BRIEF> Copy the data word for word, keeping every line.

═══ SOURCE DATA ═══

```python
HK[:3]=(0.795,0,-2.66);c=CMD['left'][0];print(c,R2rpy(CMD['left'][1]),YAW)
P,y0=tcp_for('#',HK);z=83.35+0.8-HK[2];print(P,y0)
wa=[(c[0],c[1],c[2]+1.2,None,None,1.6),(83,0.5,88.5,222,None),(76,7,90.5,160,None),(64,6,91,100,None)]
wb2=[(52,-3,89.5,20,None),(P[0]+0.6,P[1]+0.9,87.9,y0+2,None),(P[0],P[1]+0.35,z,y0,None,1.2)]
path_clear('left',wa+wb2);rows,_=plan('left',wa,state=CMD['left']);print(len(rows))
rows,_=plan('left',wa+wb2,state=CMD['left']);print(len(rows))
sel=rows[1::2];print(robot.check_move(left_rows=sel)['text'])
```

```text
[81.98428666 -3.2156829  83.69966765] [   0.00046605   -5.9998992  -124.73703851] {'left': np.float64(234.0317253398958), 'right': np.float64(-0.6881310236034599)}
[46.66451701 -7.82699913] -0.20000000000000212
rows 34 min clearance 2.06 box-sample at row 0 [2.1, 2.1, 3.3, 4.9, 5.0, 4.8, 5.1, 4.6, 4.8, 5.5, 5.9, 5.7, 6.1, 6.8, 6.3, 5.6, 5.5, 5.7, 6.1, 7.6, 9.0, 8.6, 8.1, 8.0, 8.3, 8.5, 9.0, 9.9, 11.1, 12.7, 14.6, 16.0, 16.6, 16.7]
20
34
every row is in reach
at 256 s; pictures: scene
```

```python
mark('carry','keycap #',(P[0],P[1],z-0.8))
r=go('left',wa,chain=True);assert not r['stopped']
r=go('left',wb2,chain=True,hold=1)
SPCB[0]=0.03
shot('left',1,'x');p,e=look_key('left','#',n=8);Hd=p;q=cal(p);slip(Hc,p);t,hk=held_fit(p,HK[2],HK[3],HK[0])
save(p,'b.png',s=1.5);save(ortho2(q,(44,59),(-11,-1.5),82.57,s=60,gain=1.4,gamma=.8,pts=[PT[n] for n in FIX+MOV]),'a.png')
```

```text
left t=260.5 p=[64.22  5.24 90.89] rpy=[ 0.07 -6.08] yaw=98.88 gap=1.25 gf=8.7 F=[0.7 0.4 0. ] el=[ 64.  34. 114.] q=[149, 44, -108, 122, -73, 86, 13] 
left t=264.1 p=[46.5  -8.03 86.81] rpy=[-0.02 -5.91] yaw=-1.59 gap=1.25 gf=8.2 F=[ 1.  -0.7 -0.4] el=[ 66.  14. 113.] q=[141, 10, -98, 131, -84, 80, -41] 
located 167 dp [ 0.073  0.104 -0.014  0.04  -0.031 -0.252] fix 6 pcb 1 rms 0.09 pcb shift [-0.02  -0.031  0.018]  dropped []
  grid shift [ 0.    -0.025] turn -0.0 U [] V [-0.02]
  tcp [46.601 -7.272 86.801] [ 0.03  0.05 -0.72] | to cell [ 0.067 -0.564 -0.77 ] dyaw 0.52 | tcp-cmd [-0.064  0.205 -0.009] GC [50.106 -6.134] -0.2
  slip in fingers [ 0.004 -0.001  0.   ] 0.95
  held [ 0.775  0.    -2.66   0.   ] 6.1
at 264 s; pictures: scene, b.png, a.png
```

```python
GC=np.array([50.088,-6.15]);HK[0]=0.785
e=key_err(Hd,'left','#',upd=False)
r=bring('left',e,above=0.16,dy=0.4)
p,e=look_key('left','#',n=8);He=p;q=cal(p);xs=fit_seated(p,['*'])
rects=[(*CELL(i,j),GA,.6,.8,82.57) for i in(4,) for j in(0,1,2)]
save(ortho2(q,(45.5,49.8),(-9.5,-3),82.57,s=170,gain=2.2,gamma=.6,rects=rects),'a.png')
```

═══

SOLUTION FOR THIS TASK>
```python
HK[:3]=(0.795,0,-2.66);c=CMD['left'][0];print(c,R2rpy(CMD['left'][1]),YAW)
P,y0=tcp_for('#',HK);z=83.35+0.8-HK[2];print(P,y0)
wa=[(c[0],c[1],c[2]+1.2,None,None,1.6),(83,0.5,88.5,222,None),(76,7,90.5,160,None),(64,6,91,100,None)]
wb2=[(52,-3,89.5,20,None),(P[0]+0.6,P[1]+0.9,87.9,y0+2,None),(P[0],P[1]+0.35,z,y0,None,1.2)]
path_clear('left',wa+wb2);rows,_=plan('left',wa,state=CMD['left']);print(len(rows))
rows,_=plan('left',wa+wb2,state=CMD['left']);print(len(rows))
sel=rows[1::2];print(robot.check_move(left_rows=sel)['text'])
```

```text
[81.98428666 -3.2156829  83.69966765] [   0.00046605   -5.9998992  -124.73703851] {'left': np.float64(234.0317253398958), 'right': np.float64(-0.6881310236034599)}
[46.66451701 -7.82699913] -0.20000000000000212
rows 34 min clearance 2.06 box-sample at row 0 [2.1, 2.1, 3.3, 4.9, 5.0, 4.8, 5.1, 4.6, 4.8, 5.5, 5.9, 5.7, 6.1, 6.8, 6.3, 5.6, 5.5, 5.7, 6.1, 7.6, 9.0, 8.6, 8.1, 8.0, 8.3, 8.5, 9.0, 9.9, 11.1, 12.7, 14.6, 16.0, 16.6, 16.7]
20
34
every row is in reach
at 256 s; pictures: scene
```

```python
mark('carry','keycap #',(P[0],P[1],z-0.8))
r=go('left',wa,chain=True);assert not r['stopped']
r=go('left',wb2,chain=True,hold=1)
SPCB[0]=0.03
shot('left',1,'x');p,e=look_key('left','#',n=8);Hd=p;q=cal(p);slip(Hc,p);t,hk=held_fit(p,HK[2],HK[3],HK[0])
save(p,'b.png',s=1.5);save(ortho2(q,(44,59),(-11,-1.5),82.57,s=60,gain=1.4,gamma=.8,pts=[PT[n] for n in FIX+MOV]),'a.png')
```

```text
left t=260.5 p=[64.22  5.24 90.89] rpy=[ 0.07 -6.08] yaw=98.88 gap=1.25 gf=8.7 F=[0.7 0.4 0. ] el=[ 64.  34. 114.] q=[149, 44, -108, 122, -73, 86, 13] 
left t=264.1 p=[46.5  -8.03 86.81] rpy=[-0.02 -5.91] yaw=-1.59 gap=1.25 gf=8.2 F=[ 1.  -0.7 -0.4] el=[ 66.  14. 113.] q=[141, 10, -98, 131, -84, 80, -41] 
located 167 dp [ 0.073  0.104 -0.014  0.04  -0.031 -0.252] fix 6 pcb 1 rms 0.09 pcb shift [-0.02  -0.031  0.018]  dropped []
  grid shift [ 0.    -0.025] turn -0.0 U [] V [-0.02]
  tcp [46.601 -7.272 86.801] [ 0.03  0.05 -0.72] | to cell [ 0.067 -0.564 -0.77 ] dyaw 0.52 | tcp-cmd [-0.064  0.205 -0.009] GC [50.106 -6.134] -0.2
  slip in fingers [ 0.004 -0.001  0.   ] 0.95
  held [ 0.775  0.    -2.66   0.   ] 6.1
at 264 s; pictures: scene, b.png, a.png
```

```python
GC=np.array([50.088,-6.15]);HK[0]=0.785
e=key_err(Hd,'left','#',upd=False)
r=bring('left',e,above=0.16,dy=0.4)
p,e=look_key('left','#',n=8);He=p;q=cal(p);xs=fit_seated(p,['*'])
rects=[(*CELL(i,j),GA,.6,.8,82.57) for i in(4,) for j in(0,1,2)]
save(ortho2(q,(45.5,49.8),(-9.5,-3),82.57,s=170,gain=2.2,gamma=.6,rects=rects),'a.png')
```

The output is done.